Chris had been introduced as Dean’s best friend since the age of six but Dean had just called her Charlotte. She was the one always telling Maggie that the words weren’t important, so it shouldn’t have bothered her. Charlotte didn’t need a public declaration but there had to have been some way he could have introduced her that didn’t involve people staring at her like she was a freak of nature, the girl who walked into a party with Dean Winchester wearing an ankle-length skirt and a cardigan sweater.
And it hadn’t helped overhearing three different girls talking about how they were going to be leaving in Dean Winchester’s big black car. The blonde in the tight black dress didn’t care that her voice carried, sneering at Charlotte with a red mouth splashed across her face like a scar when their eyes met.
Did you see that prissy bitch he walked in with? He’ll have to unlock her knees just to remove the stick.
At that point, she would have been happy being a friend of Sam’s.
Charlotte scowled, staring into her red plastic cup, and choked it down. It tasted awful, flooding her head with every reason why she had only gone to one party in high school - cheap beer was disgusting, the music sucked and everyone screamed at each other when they weren’t making out in dark corners.
If it were up to her, they would have left before she resorted to alcohol.
But Dean’s smile every time their eyes met was full of home and it wasn’t fair to steal that from him just because she hated parties. She kept guzzling down beer, refilling her cup whenever she needed more, and smiled back.
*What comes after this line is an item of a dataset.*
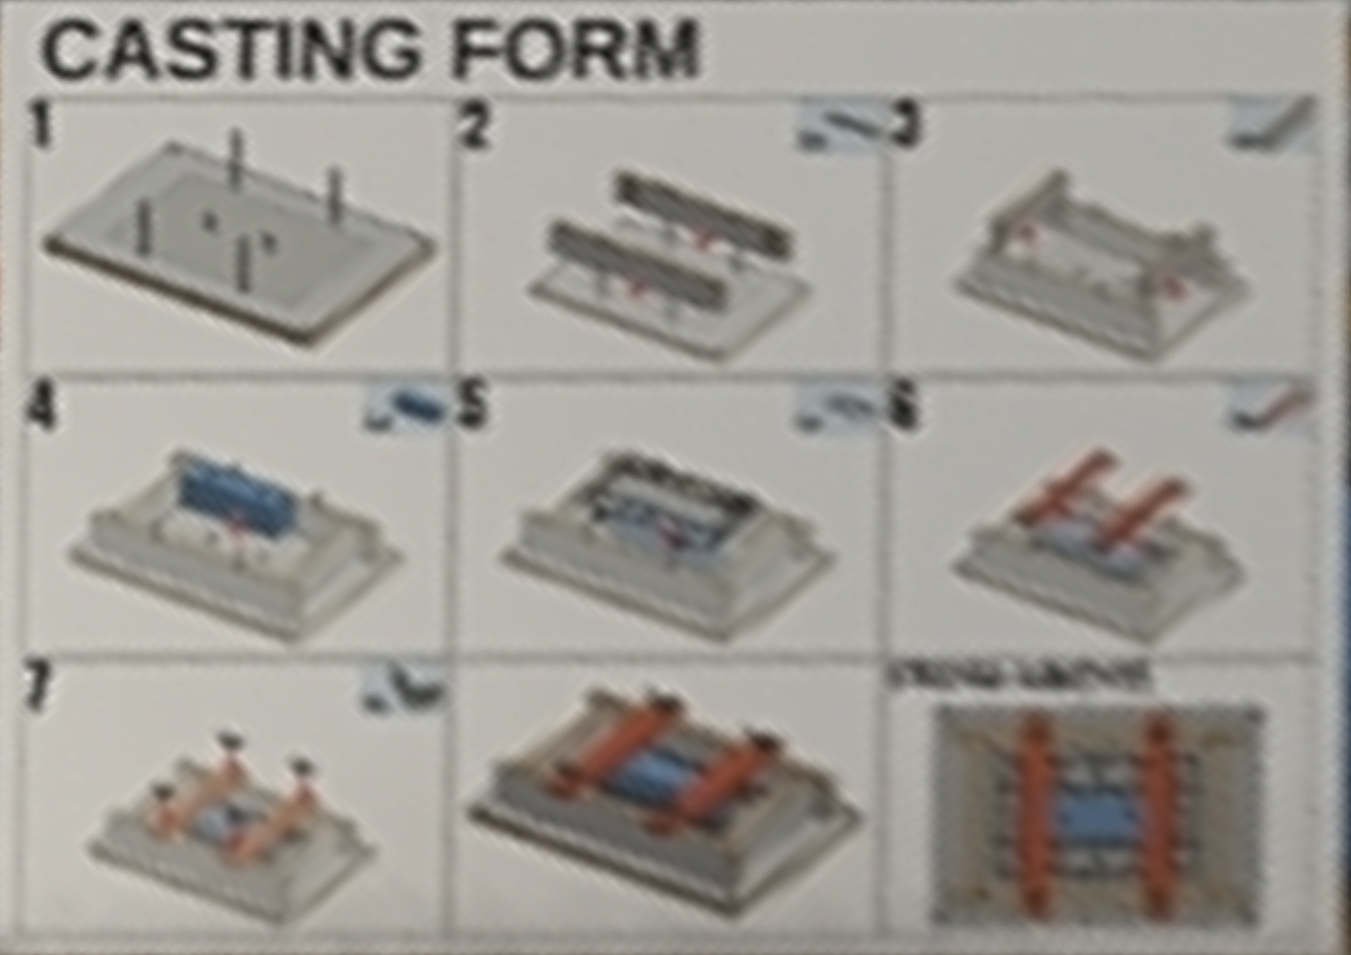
A warm glow spread through her belly, taking the sting out of being called ‘a frigid cunt’ or ‘Dean’s charity case’ - and the haze in her brain dulled the ache behind her eyes, let her keep a smile on her face while she watched a giggling parade of girls march past Dean. Charlotte could even swallow old pretzels that burst into dust when she chewed, ignoring the way her stomach hurt every time that blonde girl smirked at her.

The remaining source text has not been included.